Увидев дочь, фон Россен, не скрывая раздражения, прорычал:
— Что за новшества, Вэлэри! Я не могу попасть в кабинет!
— Простите меня, пожалуйста. Совсем забыла, — поспешно отпирала дверь, передавая ключ. — Вы ведь понимаете, чем это продиктовано. Прислуга имеет дубликаты, а здесь… Сами знаете. — Захлопнула створку перед самым носом «сладкой парочки». — Мне нужно поговорить с вами.
Хозяин выглядел уставшим и недовольным. Но разговор откладывать не хотелось.
— О чём хочешь говорить? — устраивался в кресле.
Наташа приметила, что он долго ёрзает. Неужели спина даёт о себе знать?
— Кто был прежним владельцем этих земель и замка? — Начала без предисловий. — Насколько мне известно, вы их получили в дар от короля после ухода в отставку.
— Зачем тебе? — фон Россен насторожился.
— В таком огромном замке должна была жить большая семья. Что с ними стало? — девушка осталась стоять, проигнорировав приглашение присесть.

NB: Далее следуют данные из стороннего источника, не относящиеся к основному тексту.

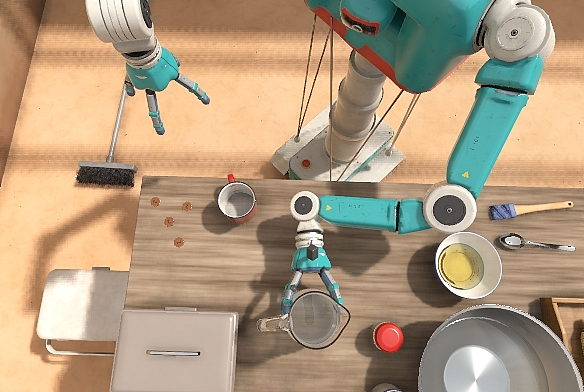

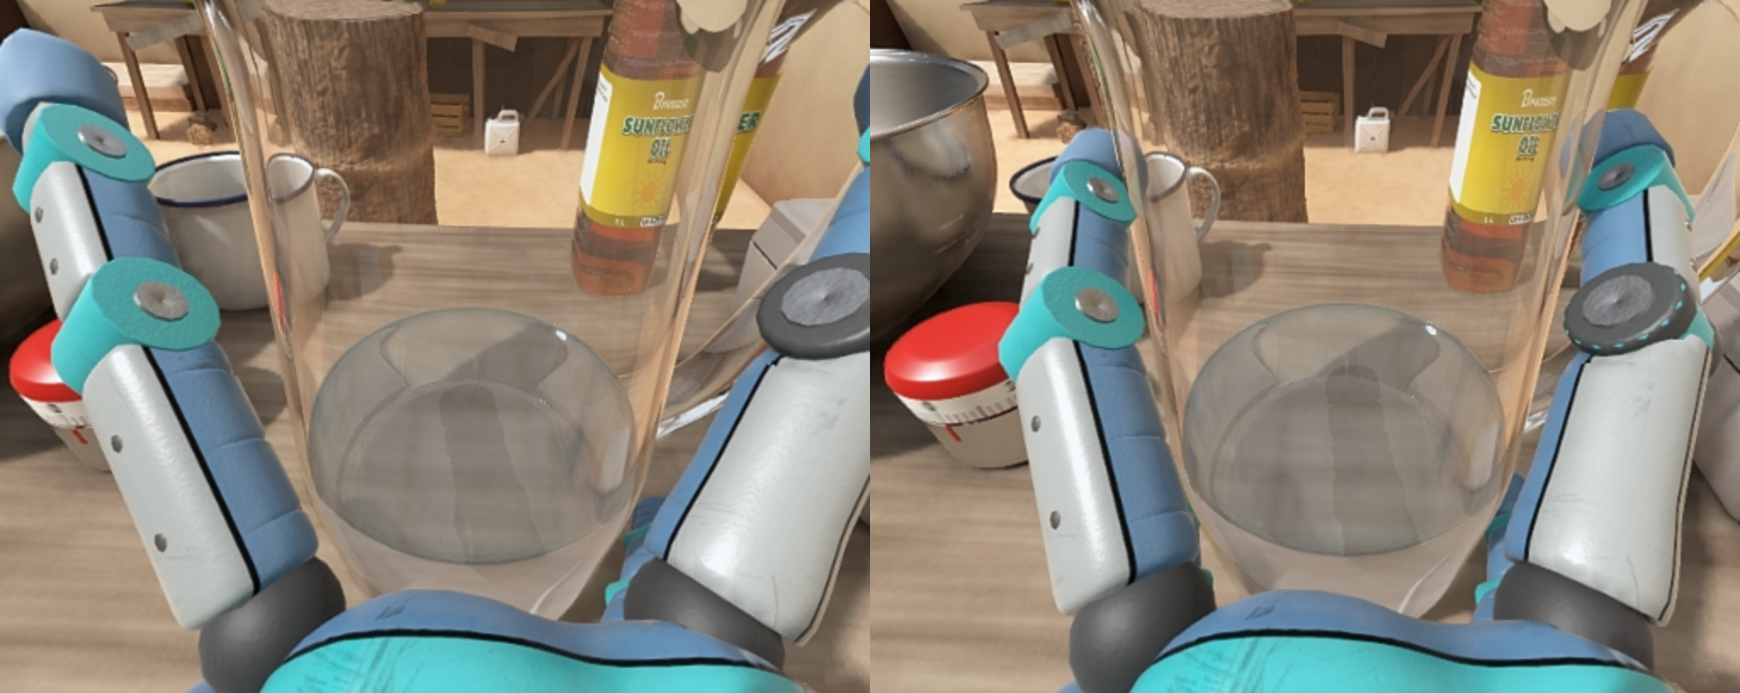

— Они изменники, поставившие под угрозу авторитет монарха. — Манфред копался в шкатулке, делая вид очень занятого человека.
— Все сразу? Вся семья?
Пфальцграф оторвался от поиска, исподлобья взглянув на дочь:
— Если это всё, что ты хочешь, то можешь идти. Тебе незачем знать подробности, — отмахнулся, как от назойливой мухи.
— Есть ли подземный ход в замке? — Сменила тему. Наличие вокруг крепостной стены рва, наполненного водой, указывало на то, что нет. Но всякое могло быть.
— Нет.
— А если осада?
— Для этого имеется башня.
— Сомневаюсь, что там есть запас продовольствия. — Кстати, она туда ещё не поднималась. И не собиралась. Единственный вход в донжон находился на уровне третьего этажа современной многоэтажки. Брошенная лестница, вросшая в траву, гнила рядом. Если бы Наташа не зацепилась за неё во время исследования дворовых зарослей, то и не заметила бы.

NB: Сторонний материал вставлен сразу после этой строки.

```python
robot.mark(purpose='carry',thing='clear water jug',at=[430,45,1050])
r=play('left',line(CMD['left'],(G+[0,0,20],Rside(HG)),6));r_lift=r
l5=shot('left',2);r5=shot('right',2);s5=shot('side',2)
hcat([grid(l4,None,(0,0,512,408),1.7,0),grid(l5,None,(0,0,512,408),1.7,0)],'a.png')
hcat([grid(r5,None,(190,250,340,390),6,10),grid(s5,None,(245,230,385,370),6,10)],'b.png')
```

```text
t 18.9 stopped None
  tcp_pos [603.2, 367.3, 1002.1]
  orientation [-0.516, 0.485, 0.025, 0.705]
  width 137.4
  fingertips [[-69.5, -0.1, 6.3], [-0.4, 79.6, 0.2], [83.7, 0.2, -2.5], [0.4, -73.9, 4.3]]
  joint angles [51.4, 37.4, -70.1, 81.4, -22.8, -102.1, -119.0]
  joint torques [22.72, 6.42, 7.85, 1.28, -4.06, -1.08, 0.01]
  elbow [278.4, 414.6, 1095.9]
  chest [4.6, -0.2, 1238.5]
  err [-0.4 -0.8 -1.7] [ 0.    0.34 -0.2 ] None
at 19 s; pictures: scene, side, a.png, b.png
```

— К чему эти разговоры? — Мужчина неестественно прямо откинулся на спинку кресла.
Ага! Спина беспокоит?!
— Интересно, — присматривалась к нему. — Да, давно хочу спросить день своего рождения. — Рассеивала его внимание, отвлекая от интересующей её темы.
— Шестого августа.
Львица… Вот оно что… Будучи приёмной, она знала, что дата её рождения другая. Поэтому не придавала значения гороскопам.
— Наконец-то ты задумалась о своём возрасте. Чем задавать странные вопросы, лучше бы за готовкой смотрела и прислугой.
«Странные вопросы» в его устах звучали, как «неудобные».